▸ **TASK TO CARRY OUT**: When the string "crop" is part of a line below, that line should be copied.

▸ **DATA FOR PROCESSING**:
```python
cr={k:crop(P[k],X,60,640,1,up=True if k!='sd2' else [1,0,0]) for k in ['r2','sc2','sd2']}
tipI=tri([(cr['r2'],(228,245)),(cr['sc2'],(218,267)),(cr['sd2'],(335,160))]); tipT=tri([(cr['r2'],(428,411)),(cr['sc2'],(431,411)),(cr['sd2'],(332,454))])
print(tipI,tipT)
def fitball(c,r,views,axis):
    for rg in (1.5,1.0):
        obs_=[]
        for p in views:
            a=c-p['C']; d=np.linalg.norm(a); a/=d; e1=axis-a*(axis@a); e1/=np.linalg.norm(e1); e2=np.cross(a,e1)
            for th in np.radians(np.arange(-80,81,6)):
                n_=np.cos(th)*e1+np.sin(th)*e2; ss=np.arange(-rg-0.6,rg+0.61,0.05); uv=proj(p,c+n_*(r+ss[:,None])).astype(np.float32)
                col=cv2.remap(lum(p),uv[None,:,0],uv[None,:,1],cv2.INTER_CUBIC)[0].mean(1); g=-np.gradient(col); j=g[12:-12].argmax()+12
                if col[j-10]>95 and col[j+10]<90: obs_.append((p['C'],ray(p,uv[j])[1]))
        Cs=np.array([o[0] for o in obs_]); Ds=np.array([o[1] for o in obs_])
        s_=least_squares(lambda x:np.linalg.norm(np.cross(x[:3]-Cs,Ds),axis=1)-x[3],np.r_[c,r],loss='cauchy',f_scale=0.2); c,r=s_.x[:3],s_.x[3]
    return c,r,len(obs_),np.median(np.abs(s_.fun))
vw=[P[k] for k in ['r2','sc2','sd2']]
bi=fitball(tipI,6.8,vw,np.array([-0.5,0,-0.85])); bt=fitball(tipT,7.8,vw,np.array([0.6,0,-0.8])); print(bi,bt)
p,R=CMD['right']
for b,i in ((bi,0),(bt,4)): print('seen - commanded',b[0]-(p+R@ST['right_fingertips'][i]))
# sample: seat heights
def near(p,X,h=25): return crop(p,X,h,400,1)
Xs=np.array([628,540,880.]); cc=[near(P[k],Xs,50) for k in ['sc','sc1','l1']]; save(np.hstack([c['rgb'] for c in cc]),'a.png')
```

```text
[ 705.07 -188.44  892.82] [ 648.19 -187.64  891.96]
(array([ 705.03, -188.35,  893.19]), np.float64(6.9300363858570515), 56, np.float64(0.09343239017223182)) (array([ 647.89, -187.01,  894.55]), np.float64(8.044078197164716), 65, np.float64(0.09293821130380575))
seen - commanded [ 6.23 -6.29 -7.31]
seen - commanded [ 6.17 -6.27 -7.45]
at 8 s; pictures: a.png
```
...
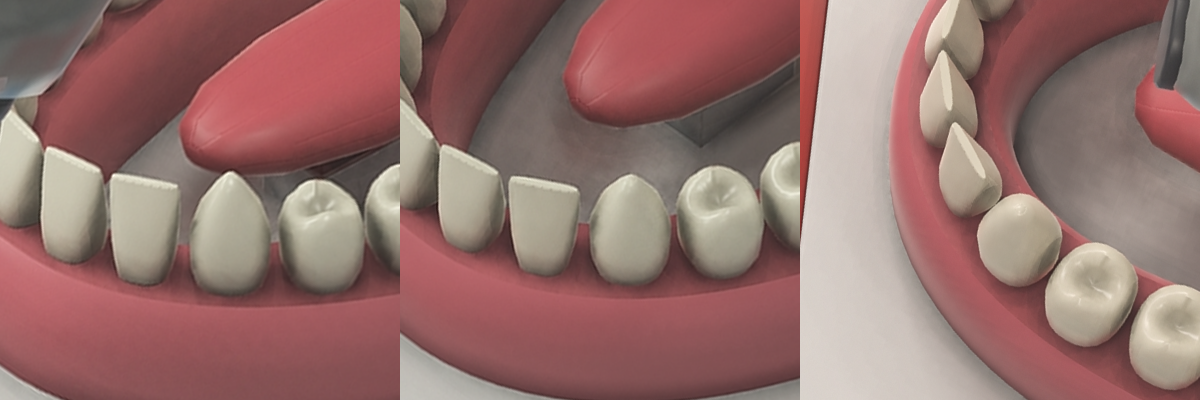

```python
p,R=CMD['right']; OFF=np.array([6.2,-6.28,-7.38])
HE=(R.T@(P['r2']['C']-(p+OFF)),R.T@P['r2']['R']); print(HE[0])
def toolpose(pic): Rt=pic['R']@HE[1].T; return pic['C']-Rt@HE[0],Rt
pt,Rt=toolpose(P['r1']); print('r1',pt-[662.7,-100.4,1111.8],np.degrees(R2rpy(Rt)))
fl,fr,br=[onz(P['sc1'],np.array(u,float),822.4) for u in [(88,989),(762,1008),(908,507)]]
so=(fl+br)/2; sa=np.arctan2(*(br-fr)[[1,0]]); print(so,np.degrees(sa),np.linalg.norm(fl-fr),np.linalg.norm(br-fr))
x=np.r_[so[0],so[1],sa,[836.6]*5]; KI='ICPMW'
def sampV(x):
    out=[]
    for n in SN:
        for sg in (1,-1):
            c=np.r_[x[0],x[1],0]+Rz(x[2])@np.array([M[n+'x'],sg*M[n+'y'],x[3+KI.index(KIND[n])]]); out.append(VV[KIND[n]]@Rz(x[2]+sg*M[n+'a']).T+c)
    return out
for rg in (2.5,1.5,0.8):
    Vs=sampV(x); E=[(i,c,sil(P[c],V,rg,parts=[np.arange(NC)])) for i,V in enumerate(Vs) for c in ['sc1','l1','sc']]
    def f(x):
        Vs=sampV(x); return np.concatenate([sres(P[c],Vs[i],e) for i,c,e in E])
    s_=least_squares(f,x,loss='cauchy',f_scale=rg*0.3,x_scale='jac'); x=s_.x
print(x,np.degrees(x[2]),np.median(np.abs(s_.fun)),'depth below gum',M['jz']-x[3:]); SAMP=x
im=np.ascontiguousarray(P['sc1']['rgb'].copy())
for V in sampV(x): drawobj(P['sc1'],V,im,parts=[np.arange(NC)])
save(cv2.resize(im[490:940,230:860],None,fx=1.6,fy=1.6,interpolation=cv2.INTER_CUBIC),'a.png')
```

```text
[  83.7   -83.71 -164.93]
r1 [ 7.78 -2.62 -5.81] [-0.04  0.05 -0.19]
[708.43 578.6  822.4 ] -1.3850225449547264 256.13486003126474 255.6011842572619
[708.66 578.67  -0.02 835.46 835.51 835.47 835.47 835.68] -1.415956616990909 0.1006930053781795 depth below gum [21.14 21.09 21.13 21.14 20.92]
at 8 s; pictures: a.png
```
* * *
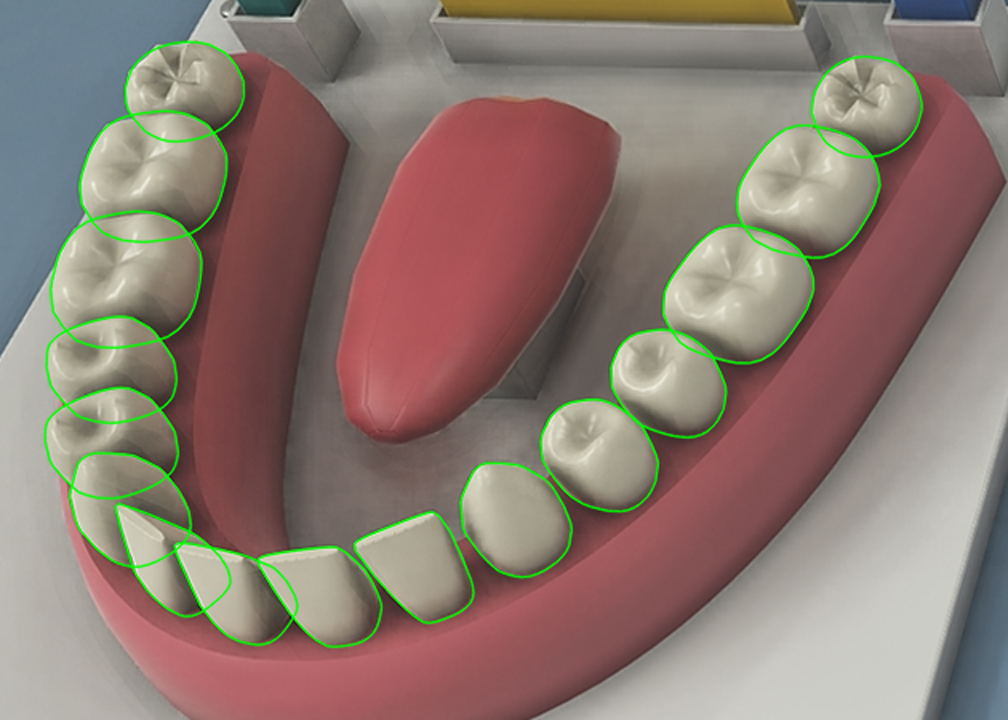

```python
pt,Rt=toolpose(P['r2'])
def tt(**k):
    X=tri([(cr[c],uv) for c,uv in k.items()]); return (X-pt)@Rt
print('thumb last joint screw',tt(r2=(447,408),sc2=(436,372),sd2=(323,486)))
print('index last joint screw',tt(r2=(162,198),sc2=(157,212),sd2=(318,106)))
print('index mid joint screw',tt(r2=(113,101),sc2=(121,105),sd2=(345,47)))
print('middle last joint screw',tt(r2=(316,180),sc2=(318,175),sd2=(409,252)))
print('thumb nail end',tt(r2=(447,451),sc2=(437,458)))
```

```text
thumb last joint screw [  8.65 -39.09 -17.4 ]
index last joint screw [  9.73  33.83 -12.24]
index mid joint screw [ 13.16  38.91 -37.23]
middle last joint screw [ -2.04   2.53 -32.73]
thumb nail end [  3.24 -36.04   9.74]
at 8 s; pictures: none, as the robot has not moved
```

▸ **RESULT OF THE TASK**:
cr={k:crop(P[k],X,60,640,1,up=True if k!='sd2' else [1,0,0]) for k in ['r2','sc2','sd2']}
def near(p,X,h=25): return crop(p,X,h,400,1)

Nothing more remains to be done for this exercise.